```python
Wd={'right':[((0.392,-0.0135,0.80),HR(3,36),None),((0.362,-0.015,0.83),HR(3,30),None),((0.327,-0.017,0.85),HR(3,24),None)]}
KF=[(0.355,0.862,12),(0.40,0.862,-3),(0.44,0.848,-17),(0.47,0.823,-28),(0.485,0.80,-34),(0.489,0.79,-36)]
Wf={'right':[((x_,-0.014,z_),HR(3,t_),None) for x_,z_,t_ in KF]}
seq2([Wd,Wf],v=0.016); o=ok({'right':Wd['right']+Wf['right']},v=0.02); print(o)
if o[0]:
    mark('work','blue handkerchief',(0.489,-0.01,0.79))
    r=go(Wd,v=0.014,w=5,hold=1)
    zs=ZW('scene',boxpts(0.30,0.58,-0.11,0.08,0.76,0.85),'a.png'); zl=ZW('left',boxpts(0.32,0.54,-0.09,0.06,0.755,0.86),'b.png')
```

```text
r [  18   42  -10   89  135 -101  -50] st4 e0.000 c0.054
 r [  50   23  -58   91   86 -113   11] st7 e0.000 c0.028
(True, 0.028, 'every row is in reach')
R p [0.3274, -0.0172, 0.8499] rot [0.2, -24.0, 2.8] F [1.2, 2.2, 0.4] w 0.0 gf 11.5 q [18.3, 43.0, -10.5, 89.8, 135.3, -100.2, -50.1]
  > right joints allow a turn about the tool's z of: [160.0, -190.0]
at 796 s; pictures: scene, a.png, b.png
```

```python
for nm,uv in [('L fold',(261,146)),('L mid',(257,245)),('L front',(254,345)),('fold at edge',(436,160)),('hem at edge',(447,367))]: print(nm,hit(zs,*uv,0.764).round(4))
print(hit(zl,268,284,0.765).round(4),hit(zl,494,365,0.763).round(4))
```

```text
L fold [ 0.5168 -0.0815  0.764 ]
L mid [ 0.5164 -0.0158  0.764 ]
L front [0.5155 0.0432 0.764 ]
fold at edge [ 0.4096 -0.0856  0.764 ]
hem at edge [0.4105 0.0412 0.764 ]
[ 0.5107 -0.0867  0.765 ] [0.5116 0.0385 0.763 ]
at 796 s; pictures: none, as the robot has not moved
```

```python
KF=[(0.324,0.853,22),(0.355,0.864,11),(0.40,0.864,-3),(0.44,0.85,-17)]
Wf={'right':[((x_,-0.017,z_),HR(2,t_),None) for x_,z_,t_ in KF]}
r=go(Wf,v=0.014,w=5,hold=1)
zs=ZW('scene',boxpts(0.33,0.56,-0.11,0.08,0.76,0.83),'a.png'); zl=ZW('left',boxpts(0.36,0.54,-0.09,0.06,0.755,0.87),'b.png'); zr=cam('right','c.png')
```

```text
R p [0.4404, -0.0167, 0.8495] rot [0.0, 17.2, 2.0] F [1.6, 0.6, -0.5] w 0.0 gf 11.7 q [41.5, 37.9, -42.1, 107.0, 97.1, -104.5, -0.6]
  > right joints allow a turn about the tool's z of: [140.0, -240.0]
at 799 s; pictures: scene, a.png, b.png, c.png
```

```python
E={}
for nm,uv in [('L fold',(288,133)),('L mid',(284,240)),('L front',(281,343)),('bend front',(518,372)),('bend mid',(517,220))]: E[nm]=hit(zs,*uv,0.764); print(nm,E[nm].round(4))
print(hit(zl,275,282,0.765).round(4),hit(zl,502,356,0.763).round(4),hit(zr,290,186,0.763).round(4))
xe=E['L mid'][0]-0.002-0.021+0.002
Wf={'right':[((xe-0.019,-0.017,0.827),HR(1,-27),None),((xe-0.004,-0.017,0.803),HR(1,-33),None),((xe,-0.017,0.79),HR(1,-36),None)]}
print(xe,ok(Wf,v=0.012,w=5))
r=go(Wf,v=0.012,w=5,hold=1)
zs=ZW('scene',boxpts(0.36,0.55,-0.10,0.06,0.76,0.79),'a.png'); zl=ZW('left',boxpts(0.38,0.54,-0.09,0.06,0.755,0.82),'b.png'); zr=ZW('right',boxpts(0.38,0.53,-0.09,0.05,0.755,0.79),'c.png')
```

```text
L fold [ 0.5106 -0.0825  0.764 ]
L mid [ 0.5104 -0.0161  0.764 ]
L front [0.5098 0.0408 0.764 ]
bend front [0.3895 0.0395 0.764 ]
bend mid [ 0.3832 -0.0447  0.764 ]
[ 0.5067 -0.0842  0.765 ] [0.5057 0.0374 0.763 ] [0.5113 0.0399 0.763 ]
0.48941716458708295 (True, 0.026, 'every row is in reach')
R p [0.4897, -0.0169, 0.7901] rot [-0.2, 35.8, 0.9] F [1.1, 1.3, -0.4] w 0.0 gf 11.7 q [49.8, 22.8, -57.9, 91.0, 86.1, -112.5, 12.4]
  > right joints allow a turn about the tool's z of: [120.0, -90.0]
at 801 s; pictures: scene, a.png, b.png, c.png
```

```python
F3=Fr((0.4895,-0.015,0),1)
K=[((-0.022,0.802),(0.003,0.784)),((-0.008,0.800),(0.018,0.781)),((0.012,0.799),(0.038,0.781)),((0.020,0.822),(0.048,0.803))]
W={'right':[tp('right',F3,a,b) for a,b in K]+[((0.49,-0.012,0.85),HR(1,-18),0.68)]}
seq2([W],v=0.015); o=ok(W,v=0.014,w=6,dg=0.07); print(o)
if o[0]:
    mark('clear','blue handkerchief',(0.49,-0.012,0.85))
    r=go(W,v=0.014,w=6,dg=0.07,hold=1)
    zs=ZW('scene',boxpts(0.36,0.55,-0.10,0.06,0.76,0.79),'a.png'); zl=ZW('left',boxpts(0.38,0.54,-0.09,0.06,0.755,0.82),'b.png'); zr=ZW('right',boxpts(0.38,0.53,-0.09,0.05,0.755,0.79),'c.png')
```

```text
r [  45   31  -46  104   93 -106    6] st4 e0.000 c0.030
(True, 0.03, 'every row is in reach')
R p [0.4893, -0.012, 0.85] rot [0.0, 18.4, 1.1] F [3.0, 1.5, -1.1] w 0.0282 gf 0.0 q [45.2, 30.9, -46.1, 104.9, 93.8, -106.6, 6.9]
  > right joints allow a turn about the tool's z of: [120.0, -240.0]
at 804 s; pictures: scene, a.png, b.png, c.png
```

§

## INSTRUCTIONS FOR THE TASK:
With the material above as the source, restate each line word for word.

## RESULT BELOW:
```python
Wd={'right':[((0.392,-0.0135,0.80),HR(3,36),None),((0.362,-0.015,0.83),HR(3,30),None),((0.327,-0.017,0.85),HR(3,24),None)]}
KF=[(0.355,0.862,12),(0.40,0.862,-3),(0.44,0.848,-17),(0.47,0.823,-28),(0.485,0.80,-34),(0.489,0.79,-36)]
Wf={'right':[((x_,-0.014,z_),HR(3,t_),None) for x_,z_,t_ in KF]}
seq2([Wd,Wf],v=0.016); o=ok({'right':Wd['right']+Wf['right']},v=0.02); print(o)
if o[0]:
    mark('work','blue handkerchief',(0.489,-0.01,0.79))
    r=go(Wd,v=0.014,w=5,hold=1)
    zs=ZW('scene',boxpts(0.30,0.58,-0.11,0.08,0.76,0.85),'a.png'); zl=ZW('left',boxpts(0.32,0.54,-0.09,0.06,0.755,0.86),'b.png')
```

```text
r [  18   42  -10   89  135 -101  -50] st4 e0.000 c0.054
 r [  50   23  -58   91   86 -113   11] st7 e0.000 c0.028
(True, 0.028, 'every row is in reach')
R p [0.3274, -0.0172, 0.8499] rot [0.2, -24.0, 2.8] F [1.2, 2.2, 0.4] w 0.0 gf 11.5 q [18.3, 43.0, -10.5, 89.8, 135.3, -100.2, -50.1]
  > right joints allow a turn about the tool's z of: [160.0, -190.0]
at 796 s; pictures: scene, a.png, b.png
```

```python
for nm,uv in [('L fold',(261,146)),('L mid',(257,245)),('L front',(254,345)),('fold at edge',(436,160)),('hem at edge',(447,367))]: print(nm,hit(zs,*uv,0.764).round(4))
print(hit(zl,268,284,0.765).round(4),hit(zl,494,365,0.763).round(4))
```

```text
L fold [ 0.5168 -0.0815  0.764 ]
L mid [ 0.5164 -0.0158  0.764 ]
L front [0.5155 0.0432 0.764 ]
fold at edge [ 0.4096 -0.0856  0.764 ]
hem at edge [0.4105 0.0412 0.764 ]
[ 0.5107 -0.0867  0.765 ] [0.5116 0.0385 0.763 ]
at 796 s; pictures: none, as the robot has not moved
```

```python
KF=[(0.324,0.853,22),(0.355,0.864,11),(0.40,0.864,-3),(0.44,0.85,-17)]
Wf={'right':[((x_,-0.017,z_),HR(2,t_),None) for x_,z_,t_ in KF]}
r=go(Wf,v=0.014,w=5,hold=1)
zs=ZW('scene',boxpts(0.33,0.56,-0.11,0.08,0.76,0.83),'a.png'); zl=ZW('left',boxpts(0.36,0.54,-0.09,0.06,0.755,0.87),'b.png'); zr=cam('right','c.png')
```

```text
R p [0.4404, -0.0167, 0.8495] rot [0.0, 17.2, 2.0] F [1.6, 0.6, -0.5] w 0.0 gf 11.7 q [41.5, 37.9, -42.1, 107.0, 97.1, -104.5, -0.6]
  > right joints allow a turn about the tool's z of: [140.0, -240.0]
at 799 s; pictures: scene, a.png, b.png, c.png
```

```python
E={}
for nm,uv in [('L fold',(288,133)),('L mid',(284,240)),('L front',(281,343)),('bend front',(518,372)),('bend mid',(517,220))]: E[nm]=hit(zs,*uv,0.764); print(nm,E[nm].round(4))
print(hit(zl,275,282,0.765).round(4),hit(zl,502,356,0.763).round(4),hit(zr,290,186,0.763).round(4))
xe=E['L mid'][0]-0.002-0.021+0.002
Wf={'right':[((xe-0.019,-0.017,0.827),HR(1,-27),None),((xe-0.004,-0.017,0.803),HR(1,-33),None),((xe,-0.017,0.79),HR(1,-36),None)]}
print(xe,ok(Wf,v=0.012,w=5))
r=go(Wf,v=0.012,w=5,hold=1)
zs=ZW('scene',boxpts(0.36,0.55,-0.10,0.06,0.76,0.79),'a.png'); zl=ZW('left',boxpts(0.38,0.54,-0.09,0.06,0.755,0.82),'b.png'); zr=ZW('right',boxpts(0.38,0.53,-0.09,0.05,0.755,0.79),'c.png')
```

```text
L fold [ 0.5106 -0.0825  0.764 ]
L mid [ 0.5104 -0.0161  0.764 ]
L front [0.5098 0.0408 0.764 ]
bend front [0.3895 0.0395 0.764 ]
bend mid [ 0.3832 -0.0447  0.764 ]
[ 0.5067 -0.0842  0.765 ] [0.5057 0.0374 0.763 ] [0.5113 0.0399 0.763 ]
0.48941716458708295 (True, 0.026, 'every row is in reach')
R p [0.4897, -0.0169, 0.7901] rot [-0.2, 35.8, 0.9] F [1.1, 1.3, -0.4] w 0.0 gf 11.7 q [49.8, 22.8, -57.9, 91.0, 86.1, -112.5, 12.4]
  > right joints allow a turn about the tool's z of: [120.0, -90.0]
at 801 s; pictures: scene, a.png, b.png, c.png
```

```python
F3=Fr((0.4895,-0.015,0),1)
K=[((-0.022,0.802),(0.003,0.784)),((-0.008,0.800),(0.018,0.781)),((0.012,0.799),(0.038,0.781)),((0.020,0.822),(0.048,0.803))]
W={'right':[tp('right',F3,a,b) for a,b in K]+[((0.49,-0.012,0.85),HR(1,-18),0.68)]}
seq2([W],v=0.015); o=ok(W,v=0.014,w=6,dg=0.07); print(o)
if o[0]:
    mark('clear','blue handkerchief',(0.49,-0.012,0.85))
    r=go(W,v=0.014,w=6,dg=0.07,hold=1)
    zs=ZW('scene',boxpts(0.36,0.55,-0.10,0.06,0.76,0.79),'a.png'); zl=ZW('left',boxpts(0.38,0.54,-0.09,0.06,0.755,0.82),'b.png'); zr=ZW('right',boxpts(0.38,0.53,-0.09,0.05,0.755,0.79),'c.png')
```

```text
r [  45   31  -46  104   93 -106    6] st4 e0.000 c0.030
(True, 0.03, 'every row is in reach')
R p [0.4893, -0.012, 0.85] rot [0.0, 18.4, 1.1] F [3.0, 1.5, -1.1] w 0.0282 gf 0.0 q [45.2, 30.9, -46.1, 104.9, 93.8, -106.6, 6.9]
  > right joints allow a turn about the tool's z of: [120.0, -240.0]
at 804 s; pictures: scene, a.png, b.png, c.png
```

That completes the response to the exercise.